WTF? Dieser Hinweis ist doch bestimmt für die selben Leute gedacht, für die auf TK-Pizza-Kartons der Hinweis steht, dass man die Folie vor dem Backen entfernen soll, oder?


Geburten bei den Frensländern

In diesem Matherätsel von Heinrich Hemme lautet die Aufgabe folgendermaßen:

Bei den Frensländern ist es von größter Bedeutung, dass ein Ehepaar eine Tochter als Stammhalterin hat. Deshalb zeugt jedes Paar solange Kinder, bis ihm eine Tochter geboren wird. Danach setzt es keine weiteren Kinder in die Welt. Angenommen, die Wahrscheinlichkeiten, einen Jungen oder ein Mädchen zu bekommen, seien gleich. In welchem Verhältnis steht in Frensland die Anzahl der Jungengeburten zu der der Mädchengeburten?
Ist doch logisch, dachte ich: Die Anzahl der Jungs ist größer.
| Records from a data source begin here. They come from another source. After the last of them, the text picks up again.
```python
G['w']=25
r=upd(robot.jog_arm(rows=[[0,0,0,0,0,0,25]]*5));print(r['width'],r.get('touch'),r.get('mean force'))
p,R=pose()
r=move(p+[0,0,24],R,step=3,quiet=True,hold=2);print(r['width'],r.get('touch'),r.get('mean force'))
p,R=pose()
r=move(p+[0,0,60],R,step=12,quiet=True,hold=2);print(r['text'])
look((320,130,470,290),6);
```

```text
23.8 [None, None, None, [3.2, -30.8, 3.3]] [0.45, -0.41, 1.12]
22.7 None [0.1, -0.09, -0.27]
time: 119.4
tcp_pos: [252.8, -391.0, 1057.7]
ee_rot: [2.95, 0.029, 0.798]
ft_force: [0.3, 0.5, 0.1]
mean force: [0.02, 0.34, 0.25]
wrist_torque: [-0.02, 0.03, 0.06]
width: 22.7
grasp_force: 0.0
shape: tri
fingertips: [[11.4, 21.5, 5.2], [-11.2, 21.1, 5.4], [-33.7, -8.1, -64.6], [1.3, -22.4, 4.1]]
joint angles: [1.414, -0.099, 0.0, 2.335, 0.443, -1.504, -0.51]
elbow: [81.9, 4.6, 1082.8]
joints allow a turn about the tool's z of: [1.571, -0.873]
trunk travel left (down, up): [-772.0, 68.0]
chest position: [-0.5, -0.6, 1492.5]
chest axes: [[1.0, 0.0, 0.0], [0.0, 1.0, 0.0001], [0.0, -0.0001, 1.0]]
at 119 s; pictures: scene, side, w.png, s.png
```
Stimmt aber nicht. Nur warum ist das so? Logisch betrachtet muss die Anzahl der Jungengeburten die Anzahl der Mädchengeburten übersteigen: Jedes Paar bekommt immer nur maximal eine Tochter, aber möglicherweise vorher schon mehrere Jungen.

Im verlinkten Artikel / Rätsel lautet die Lösung folgendermaßen:

Da bei jeder einzelnen Geburt, egal, ob es sich um eine Erstgeburt handelt oder ob das Ehepaar vorher schon ein Dutzend Jungen bekommen hat, die Wahrscheinlichkeit für einen Mädchen 50 Prozent beträgt, steht die Anzahl der Jungengeburten zu der der Mädchengeburten im Verhältnis 1:1.
Bin ich jetzt aufgrund der Fragestellung reingefallen oder mache ich einen gravierenden Denkfehler? Natürlich ist die Wahrscheinlichkeit bei der Geburt eine 50/50-Chance. 50% Mädchen, 50% Junge. Das gilt für jede einzelne Geburt. Ist ja klar, darüber gibt es nichts zu diskutieren. Das ist mathematisch absolut korrekt.
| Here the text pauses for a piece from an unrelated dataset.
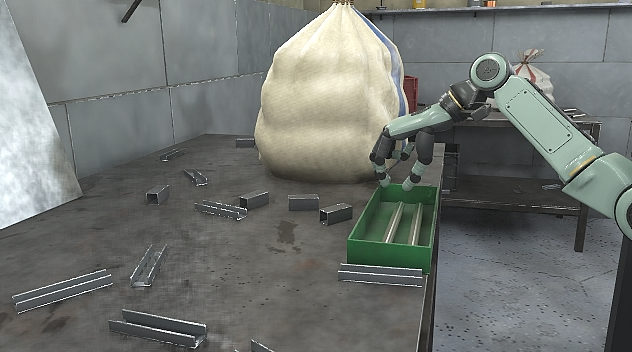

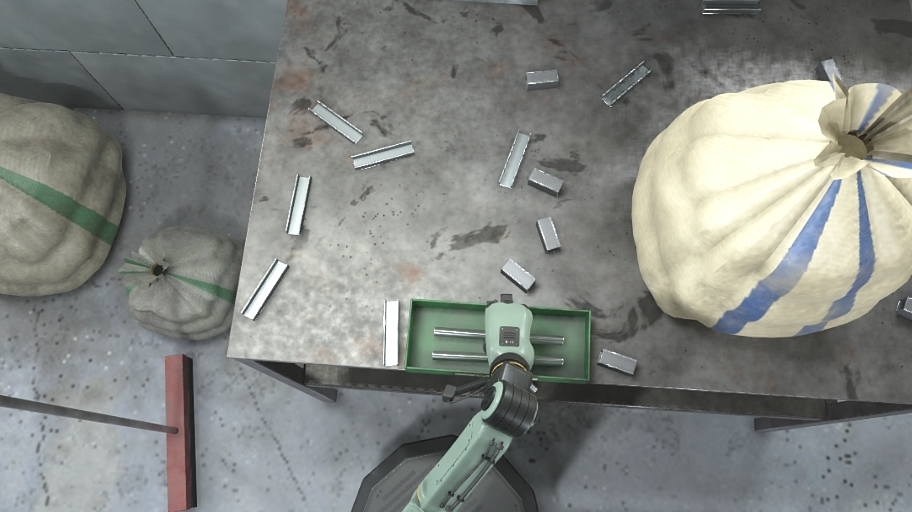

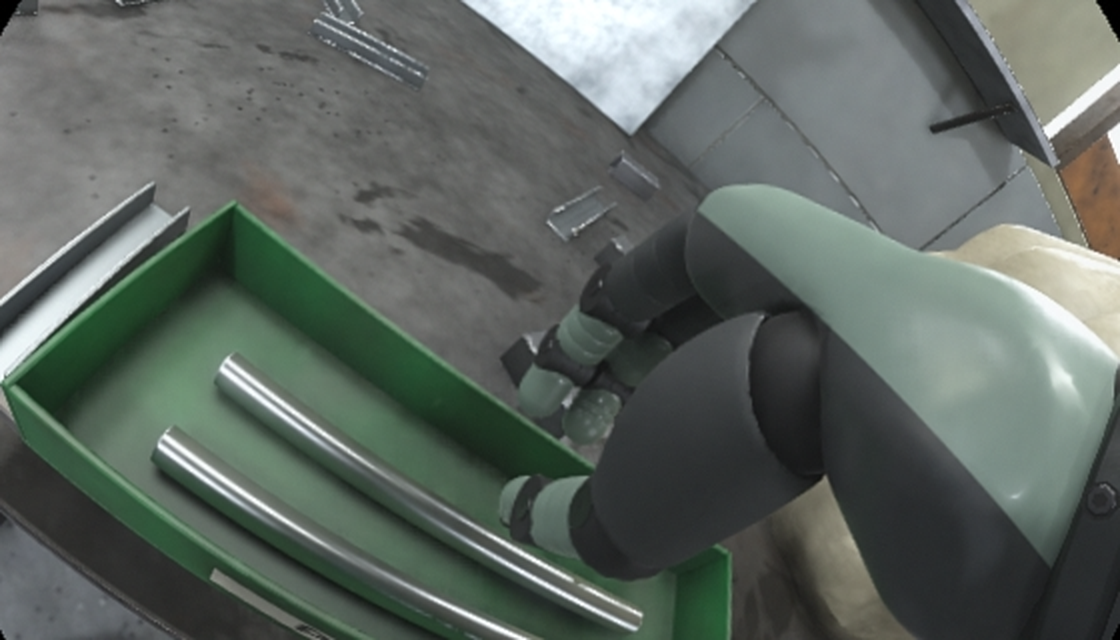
Aber dennoch müsste, wenn man nicht die einzelnen Geburten sondern die gesamte Bevölkerung betrachtet, die Anzahl der männlichen Nachkommen die Anzahl der weiblichen Nachkommen der Frensländerer übersteigen, da die Paare ja nicht nur akkurat abwechselnd Mädchen und Jungen bekommen, sondern durchaus auch mal mehrere Jungen, bis es endlich klappt – aber eben grundsätzlich immer nur ein Mädchen.

Habe ich einen Denkfehler gemacht oder schlicht und einfach in die Frage ("In welchem Verhältnis steht in Frensland die Anzahl der Jungengeburten zu der der Mädchengeburten?") viel zu viel hineininterpretiert?